Canby Farmers Market organizer Alexis Purcell knew that Sunday’s super-sized July Fourth-themed market would be big. But maybe not “three-times-our-previous-attendance-record” big.
“It was amazing,” she said with a laugh Monday. “What a day! A lot of people. We’re thinking 3,000-plus. Our previous record was probably around a thousand.”
The event added half of North 3rd Avenue between Grant and Holly to its usual footprint. The remainder of 3rd, along with two blocks of North Grant, was dedicated to a car show organized by the Canby Area Chamber of Commerce, The Book Nook’s sidewalk sale and Ebner’s Custom Meat’s barbecue pit, forming an “H.”
The result was a lively, bustling community event centered on Wait Park — the likes of which Canby had not seen the Light Up the Night Celebration in December 2019 — three months before the start of the coronavirus pandemic.
“Canby is back,” The Canby Current declared in its coverage of the event Sunday — and most seemed to agree.
“So thankful for today,” said Hannah Elise. “It’s the happiest I have felt in so long.”
Canby native Cathy Burdett concurred.
“So wonderful to be out and about, seeing faces and smiles,” she said. “I loved the farmers market, loved the car show, loved the live music. I got teary-eyed walking about town on this beautiful day.”
That live music came courtesy Brian Haines and his team at Canby Music, who donated their time, talent and equipment in providing four hours of patriotic stand-bys, classic rock, country hits, feel-good summer tunes and Haines’ trademark “Star-Spangled Banner” on the electric guitar.
“The Fourth was a great day,” Haines said afterward. “We were glad to be part of it.”
In contrast to the positivity of the Independence Day celebration in downtown Canby, Sunday night was a period many area emergency officials had been dreading — after spending much of the previous week urging citizens to forego fireworks due to record-breaking temperatures and other extreme conditions that had transformed the region into a tinderbox.
A patchwork ban on fireworks — even those normally legal in Oregon — had been enacted in parts of the state over the course of the week. They were prohibited in unincorporated Clackamas County on Thursday, but still allowed — though strongly discouraged — in many cities within city limits.
Canby, like most cities in Clackamas County, did not enact a ban but officials urged “extreme caution,” and Mayor Brian Hodson on Sunday morning asked citizens to refrain from fireworks.
“Please follow the warnings,” he wrote on Twitter. “I’m asking you to refrain from fireworks this year. If you choose to, use the legal ones, have water at the ready, do them on your driveway or in the street, and ENSURE YOU ARE NOT NEAR DRY BRUSH!”
Despite the well-earned anxiety felt by fire safety officials, the fears in many places appeared to have been mercifully overblown. In much of the unincorporated areas surrounding Canby, the Fourth of July was the quietest in years.
And while a number of residents offered anecdotal reports of both legal and illegal pyrotechnics being used in neighborhoods throughout Canby, Fire Chief Jim Davis confirmed Monday morning that there had been no fires or other firework-related issues in their jurisdiction.
“Thanks to all the people of Canby for being safe,” Davis said.

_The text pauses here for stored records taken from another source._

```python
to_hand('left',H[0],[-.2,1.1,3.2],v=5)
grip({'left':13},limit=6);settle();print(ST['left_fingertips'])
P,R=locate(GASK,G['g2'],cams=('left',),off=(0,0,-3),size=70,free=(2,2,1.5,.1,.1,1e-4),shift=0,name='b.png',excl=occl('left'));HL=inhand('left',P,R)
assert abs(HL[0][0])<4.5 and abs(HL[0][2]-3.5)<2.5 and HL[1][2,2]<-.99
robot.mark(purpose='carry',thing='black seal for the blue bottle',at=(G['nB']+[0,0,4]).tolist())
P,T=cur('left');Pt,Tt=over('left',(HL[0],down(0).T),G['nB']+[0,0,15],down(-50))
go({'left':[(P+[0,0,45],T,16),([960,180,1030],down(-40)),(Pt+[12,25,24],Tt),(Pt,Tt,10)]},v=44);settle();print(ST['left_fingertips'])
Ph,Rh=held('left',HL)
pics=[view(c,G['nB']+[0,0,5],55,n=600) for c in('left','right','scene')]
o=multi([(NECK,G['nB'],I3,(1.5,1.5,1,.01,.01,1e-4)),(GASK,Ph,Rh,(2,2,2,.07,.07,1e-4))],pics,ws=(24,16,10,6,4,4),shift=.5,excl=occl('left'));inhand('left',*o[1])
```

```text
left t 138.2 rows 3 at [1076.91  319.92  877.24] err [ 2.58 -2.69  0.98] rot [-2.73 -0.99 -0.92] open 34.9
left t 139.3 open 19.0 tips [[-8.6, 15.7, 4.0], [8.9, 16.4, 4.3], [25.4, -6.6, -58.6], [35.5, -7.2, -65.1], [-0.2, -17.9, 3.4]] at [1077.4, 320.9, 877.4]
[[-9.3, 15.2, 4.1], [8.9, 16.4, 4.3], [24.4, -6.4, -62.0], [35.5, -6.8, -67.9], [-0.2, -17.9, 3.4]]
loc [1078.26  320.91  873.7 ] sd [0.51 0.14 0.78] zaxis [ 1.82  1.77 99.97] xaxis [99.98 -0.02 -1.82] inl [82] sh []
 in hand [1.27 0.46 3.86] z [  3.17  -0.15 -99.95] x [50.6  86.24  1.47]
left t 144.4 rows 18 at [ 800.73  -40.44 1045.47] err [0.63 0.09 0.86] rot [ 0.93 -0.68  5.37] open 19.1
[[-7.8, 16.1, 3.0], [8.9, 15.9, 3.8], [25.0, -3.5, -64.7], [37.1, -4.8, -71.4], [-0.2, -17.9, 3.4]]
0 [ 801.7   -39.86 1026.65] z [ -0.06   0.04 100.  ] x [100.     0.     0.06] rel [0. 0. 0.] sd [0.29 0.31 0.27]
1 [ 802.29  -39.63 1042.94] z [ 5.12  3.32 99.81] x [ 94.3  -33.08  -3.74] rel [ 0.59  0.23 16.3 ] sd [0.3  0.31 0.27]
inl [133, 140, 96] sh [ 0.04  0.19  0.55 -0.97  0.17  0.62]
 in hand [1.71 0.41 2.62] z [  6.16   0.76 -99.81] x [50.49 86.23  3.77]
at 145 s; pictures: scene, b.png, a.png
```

Other areas were not so lucky. Clackamas Fire responded to a small brush fire just before midnight and a large commercial fire early Monday morning on Southeast Fuller Road in Milwaukie — though it was not immediately clear if either blaze had been sparked by fireworks.
But at least one fire that was reported in Hubbard in Marion County was caused by fireworks, according to one resident’s account. Kennya Rayleen said an errant firework set a tree ablaze in her neighborhood on Dorsey Drive and Fifth Street.
“Unfortunately, my kids saw it first,” she told the Current. “They were scared. The whole neighborhood was on the streets. A lot of commotion.”